Néo-romantiques et néo-dandys, entretiens (2) : Eva Bester

Eva Bester, journaliste et auteure, guérisseuse du spleen est l’une des motivations premières de cette série qui ne pouvait se faire sans elle tant elle semble incarner la figure première du néo-romantisme.

Elle nous rappelle combien le XIXe siècle nous poursuit et nous accompagne dans la difficile expérience de la mélancolie depuis 2013, à travers sa célèbre émission sur France Inter Remède à la Mélancolie. Elle est, en outre, l’auteure de différents ouvrages qui approfondissent les pistes de son émission, ainsi qu’un essai sur Léon Spilliaert, dont l’œuvre picturale fait surgir des paysages urbains un fantastique macabre.

Que garde-t-on du XIXe siècle ?

Pas grand-chose : la grandeur, la quête d’absolu ou le vocabulaire raffiné tendent à disparaitre, mais si l’on voit les choses du bon côté : les cas mortels de syphilis aussi.
Nous avons peut-être hérité d’un pessimisme fin-de-siècle majoré, notamment devant l’avenir. Ce début de siècle est plus que jamais hanté par la notion de finitude. On envisage la possibilité de la destruction du monde (écologie) et de l’extinction de l’humanité (nucléaire) dans une ère absurde et sans dieu. C’est un peu rude.
Disons que l’idée de décadence, très à la mode fin 19e, s’applique aujourd’hui aisément à presque tout ce qui existe. Voilà, je conclus par une phrase réactionnaire.

Le terme « romantisme », nom de baptême du mouvement magnifique, désigne aujourd’hui tout autre chose. Quelle serait votre définition ?

L’ailleurs, et donc l’impossible. Car l’absolu auquel aspire le romantique n’est pas de ce monde. Malgré le fait que ses quelques jubilations frôlent l’extase, l’être romantique est assez malheureux. J’aimerais bien ne pas l’être du tout, mais c’est un long et douloureux travail que d’accepter le réel dans toute sa cruauté.

Vos habitudes de dandy ?

Penser à la mort, voir le grotesque en tout et d’abord en soi, plaisanter sans cesse et même dans les pires situations – la dernière fois étant il y a deux semaines, devant le cadavre de quelqu’un d’aimé.

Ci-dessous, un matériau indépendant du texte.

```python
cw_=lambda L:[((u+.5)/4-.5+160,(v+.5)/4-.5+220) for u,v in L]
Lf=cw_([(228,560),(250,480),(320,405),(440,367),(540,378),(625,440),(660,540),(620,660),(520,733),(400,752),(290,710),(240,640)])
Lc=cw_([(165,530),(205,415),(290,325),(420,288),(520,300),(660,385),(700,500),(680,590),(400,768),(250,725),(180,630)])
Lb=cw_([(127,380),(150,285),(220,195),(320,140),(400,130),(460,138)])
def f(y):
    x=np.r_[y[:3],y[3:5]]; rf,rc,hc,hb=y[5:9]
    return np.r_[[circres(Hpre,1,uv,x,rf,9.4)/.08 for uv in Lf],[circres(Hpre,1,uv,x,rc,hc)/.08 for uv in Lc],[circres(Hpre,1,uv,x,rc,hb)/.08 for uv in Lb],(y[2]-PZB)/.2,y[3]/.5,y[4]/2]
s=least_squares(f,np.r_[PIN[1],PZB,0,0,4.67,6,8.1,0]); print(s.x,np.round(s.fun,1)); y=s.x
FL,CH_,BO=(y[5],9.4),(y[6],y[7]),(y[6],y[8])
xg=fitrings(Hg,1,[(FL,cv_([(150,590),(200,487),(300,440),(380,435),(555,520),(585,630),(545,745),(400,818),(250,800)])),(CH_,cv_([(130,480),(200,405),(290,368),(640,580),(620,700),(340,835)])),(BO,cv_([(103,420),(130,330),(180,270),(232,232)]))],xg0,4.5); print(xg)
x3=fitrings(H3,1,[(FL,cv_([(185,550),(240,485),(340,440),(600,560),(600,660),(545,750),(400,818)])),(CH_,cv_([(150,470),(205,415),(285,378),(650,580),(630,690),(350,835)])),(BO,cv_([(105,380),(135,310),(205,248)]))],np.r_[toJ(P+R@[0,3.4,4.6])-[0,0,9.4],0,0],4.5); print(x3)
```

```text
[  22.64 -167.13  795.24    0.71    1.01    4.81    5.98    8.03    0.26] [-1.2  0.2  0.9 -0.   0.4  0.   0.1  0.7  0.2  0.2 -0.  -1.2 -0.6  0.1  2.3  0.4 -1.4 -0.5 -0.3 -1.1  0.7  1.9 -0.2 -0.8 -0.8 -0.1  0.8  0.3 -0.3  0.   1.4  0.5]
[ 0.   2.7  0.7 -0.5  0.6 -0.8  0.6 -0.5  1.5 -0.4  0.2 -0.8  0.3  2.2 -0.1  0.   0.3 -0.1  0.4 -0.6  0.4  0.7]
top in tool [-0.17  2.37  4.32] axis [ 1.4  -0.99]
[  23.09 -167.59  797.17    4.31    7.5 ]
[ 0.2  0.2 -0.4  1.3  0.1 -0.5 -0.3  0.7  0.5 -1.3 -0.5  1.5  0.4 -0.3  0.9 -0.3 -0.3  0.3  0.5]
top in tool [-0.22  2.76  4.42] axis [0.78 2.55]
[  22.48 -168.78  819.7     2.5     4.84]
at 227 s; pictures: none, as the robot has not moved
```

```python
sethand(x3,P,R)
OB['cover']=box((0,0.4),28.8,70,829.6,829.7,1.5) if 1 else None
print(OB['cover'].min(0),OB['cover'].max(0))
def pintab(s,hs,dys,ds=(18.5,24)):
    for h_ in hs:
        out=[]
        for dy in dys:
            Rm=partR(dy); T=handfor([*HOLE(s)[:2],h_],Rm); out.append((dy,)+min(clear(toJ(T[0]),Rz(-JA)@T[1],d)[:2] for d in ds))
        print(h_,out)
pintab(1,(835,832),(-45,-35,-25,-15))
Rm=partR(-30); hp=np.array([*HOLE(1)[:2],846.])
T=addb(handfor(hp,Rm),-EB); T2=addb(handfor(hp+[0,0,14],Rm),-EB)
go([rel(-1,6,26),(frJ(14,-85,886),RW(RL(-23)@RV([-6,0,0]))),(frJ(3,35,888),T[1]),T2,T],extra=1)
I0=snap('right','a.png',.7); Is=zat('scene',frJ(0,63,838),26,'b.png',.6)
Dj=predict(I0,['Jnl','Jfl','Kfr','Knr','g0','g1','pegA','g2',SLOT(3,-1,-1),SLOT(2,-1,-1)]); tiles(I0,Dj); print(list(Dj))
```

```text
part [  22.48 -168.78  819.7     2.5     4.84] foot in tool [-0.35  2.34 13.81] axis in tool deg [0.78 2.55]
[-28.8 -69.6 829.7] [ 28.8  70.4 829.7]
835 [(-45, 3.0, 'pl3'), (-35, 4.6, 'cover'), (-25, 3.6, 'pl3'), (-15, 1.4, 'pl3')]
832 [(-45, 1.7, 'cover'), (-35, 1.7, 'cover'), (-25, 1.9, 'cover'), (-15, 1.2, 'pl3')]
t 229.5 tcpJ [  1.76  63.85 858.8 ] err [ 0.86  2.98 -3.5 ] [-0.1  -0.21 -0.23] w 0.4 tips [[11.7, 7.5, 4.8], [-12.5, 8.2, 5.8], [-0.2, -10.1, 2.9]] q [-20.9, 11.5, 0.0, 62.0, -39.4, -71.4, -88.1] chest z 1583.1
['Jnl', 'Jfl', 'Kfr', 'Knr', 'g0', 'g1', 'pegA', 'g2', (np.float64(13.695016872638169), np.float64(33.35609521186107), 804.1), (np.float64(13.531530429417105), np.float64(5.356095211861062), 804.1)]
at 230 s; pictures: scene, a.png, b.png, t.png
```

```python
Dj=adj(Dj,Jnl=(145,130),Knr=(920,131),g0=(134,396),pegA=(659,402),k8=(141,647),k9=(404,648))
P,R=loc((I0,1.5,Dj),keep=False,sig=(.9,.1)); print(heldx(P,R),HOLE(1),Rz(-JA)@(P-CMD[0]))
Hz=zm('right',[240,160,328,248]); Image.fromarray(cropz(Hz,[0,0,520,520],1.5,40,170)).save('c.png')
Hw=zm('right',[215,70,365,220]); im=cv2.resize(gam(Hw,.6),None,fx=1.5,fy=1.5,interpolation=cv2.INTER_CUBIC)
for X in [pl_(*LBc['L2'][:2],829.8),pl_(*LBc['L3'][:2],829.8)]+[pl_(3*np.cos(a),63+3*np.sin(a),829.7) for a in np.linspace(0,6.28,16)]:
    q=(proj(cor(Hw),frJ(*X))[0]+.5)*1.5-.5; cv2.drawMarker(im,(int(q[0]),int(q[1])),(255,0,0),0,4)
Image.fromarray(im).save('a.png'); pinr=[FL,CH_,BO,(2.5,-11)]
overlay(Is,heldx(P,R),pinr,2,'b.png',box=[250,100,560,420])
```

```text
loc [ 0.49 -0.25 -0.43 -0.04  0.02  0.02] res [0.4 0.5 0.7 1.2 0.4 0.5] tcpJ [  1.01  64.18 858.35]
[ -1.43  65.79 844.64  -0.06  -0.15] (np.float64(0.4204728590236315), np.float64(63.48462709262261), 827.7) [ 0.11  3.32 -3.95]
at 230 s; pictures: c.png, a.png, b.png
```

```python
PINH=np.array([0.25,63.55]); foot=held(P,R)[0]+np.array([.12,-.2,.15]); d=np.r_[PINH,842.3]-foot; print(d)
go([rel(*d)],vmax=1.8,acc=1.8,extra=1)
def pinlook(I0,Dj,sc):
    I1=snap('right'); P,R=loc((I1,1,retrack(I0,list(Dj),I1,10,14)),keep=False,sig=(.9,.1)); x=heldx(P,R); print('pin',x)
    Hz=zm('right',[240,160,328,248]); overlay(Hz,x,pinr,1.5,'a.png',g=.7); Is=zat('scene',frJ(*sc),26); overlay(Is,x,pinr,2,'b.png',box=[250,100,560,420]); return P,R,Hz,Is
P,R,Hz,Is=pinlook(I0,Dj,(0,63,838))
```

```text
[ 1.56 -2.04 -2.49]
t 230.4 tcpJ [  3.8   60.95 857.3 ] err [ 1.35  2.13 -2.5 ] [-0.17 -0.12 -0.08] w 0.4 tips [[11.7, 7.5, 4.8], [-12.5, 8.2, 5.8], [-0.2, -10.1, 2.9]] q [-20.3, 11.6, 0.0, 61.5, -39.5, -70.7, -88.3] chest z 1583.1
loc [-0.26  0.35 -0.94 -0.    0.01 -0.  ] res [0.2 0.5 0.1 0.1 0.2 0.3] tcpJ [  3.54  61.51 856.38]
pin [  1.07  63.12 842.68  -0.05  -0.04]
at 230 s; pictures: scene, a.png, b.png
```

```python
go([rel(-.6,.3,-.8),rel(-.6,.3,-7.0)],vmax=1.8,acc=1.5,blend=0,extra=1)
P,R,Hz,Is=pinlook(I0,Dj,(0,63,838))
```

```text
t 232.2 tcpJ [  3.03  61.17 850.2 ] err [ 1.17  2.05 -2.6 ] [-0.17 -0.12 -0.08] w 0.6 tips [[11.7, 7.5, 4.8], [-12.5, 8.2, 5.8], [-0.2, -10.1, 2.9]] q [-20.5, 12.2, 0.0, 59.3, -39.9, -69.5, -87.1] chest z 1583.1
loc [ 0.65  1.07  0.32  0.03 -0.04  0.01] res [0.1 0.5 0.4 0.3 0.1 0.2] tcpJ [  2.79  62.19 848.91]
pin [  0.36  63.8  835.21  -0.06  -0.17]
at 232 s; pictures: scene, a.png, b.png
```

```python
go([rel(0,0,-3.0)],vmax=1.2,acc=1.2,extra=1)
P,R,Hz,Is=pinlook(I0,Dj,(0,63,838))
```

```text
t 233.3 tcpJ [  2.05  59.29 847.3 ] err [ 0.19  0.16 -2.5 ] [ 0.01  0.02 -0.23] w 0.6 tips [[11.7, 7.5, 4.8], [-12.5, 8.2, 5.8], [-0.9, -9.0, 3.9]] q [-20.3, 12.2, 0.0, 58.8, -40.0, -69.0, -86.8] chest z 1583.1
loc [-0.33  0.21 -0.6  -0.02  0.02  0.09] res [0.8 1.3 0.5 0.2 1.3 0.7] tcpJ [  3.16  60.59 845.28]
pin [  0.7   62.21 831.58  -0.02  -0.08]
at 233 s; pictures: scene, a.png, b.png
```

Célébrer l’échec, le rien, l’inutile. Chercher frénétiquement les plaisirs et les lueurs dans ce vaste hangar froid qu’est le monde. Je prononce évidemment la dernière phrase en direct d’un tableau crépusculaire de Caspar David Friedrich avec un peignoir en soie et un fume-cigarette.

Un texte ? Un œuvre ? Un film ? Partagez vos références néo-romantiques.

A rebours de Huysmans, Le portrait de Dorian Gray de Wilde, les interviews de Françoise Sagan, les poèmes de Baudelaire, les nouvelles d’Edgar Poe, De l’inconvénient d’être né de Cioran, Le Casanova de Fellini, La Dolce VitaHuit et demiLa grande Bellezza de Paolo Sorrentino, les artistes Alfred Kubin, Léon Spilliaert et Edward Gorey.

Un secret de votre art de vivre ?

A force de collectionner les fantômes, je ne peux m’empêcher de penser à la mort des gens que j’ai en face de moi, quel que soit leur âge. Ça me rend assez pressée de vivre. J’accepte de perdre du temps uniquement pour des choses drôles. S’il ne fallait poursuivre qu’un seul but, je choisirais le rire.

Un ou des plaisir(s) d’héroïne romantique ?

L’émerveillement facile. L’enthousiasme décuplé quand survient la joie.

Envie de vous échapper du monde par le rêve et par l’art ? Comment procéder ?

Tout chef-d’œuvre a la capacité de nous extraire de nous-même, et l’on ne demande que ça. Comment procéder ? Je crois que quelqu’un essaye désespérément de trouver la réponse chaque dimanche à 10h10 sur France Inter.

Pour le rêve, étant donné que je ne fais presque que des cauchemars, (ce n’est pas une pose romantique, j’aimerais vraiment ne pas passer la nuit avec moi), je parlerais plutôt de rêverie éveillée. Inventer des choses absurdes pour s’amuser. J’ai un bestiaire imaginaire que je convoque quand le réel fait trop du sien.

Nos références romantiques mourraient d’amour fou. Comment y survivre ?

Je crois que la mauvaise nouvelle est aussi la bonne : on y survit. Parfois avec un petit bout en moins. Pour que ce bout manquant ne soit pas trop gros, j’imagine qu’il faut avoir un bon rapport à soi et ne pas être effrayé par la solitude. Mais finalement, peu de gens semblent aimer se fréquenter.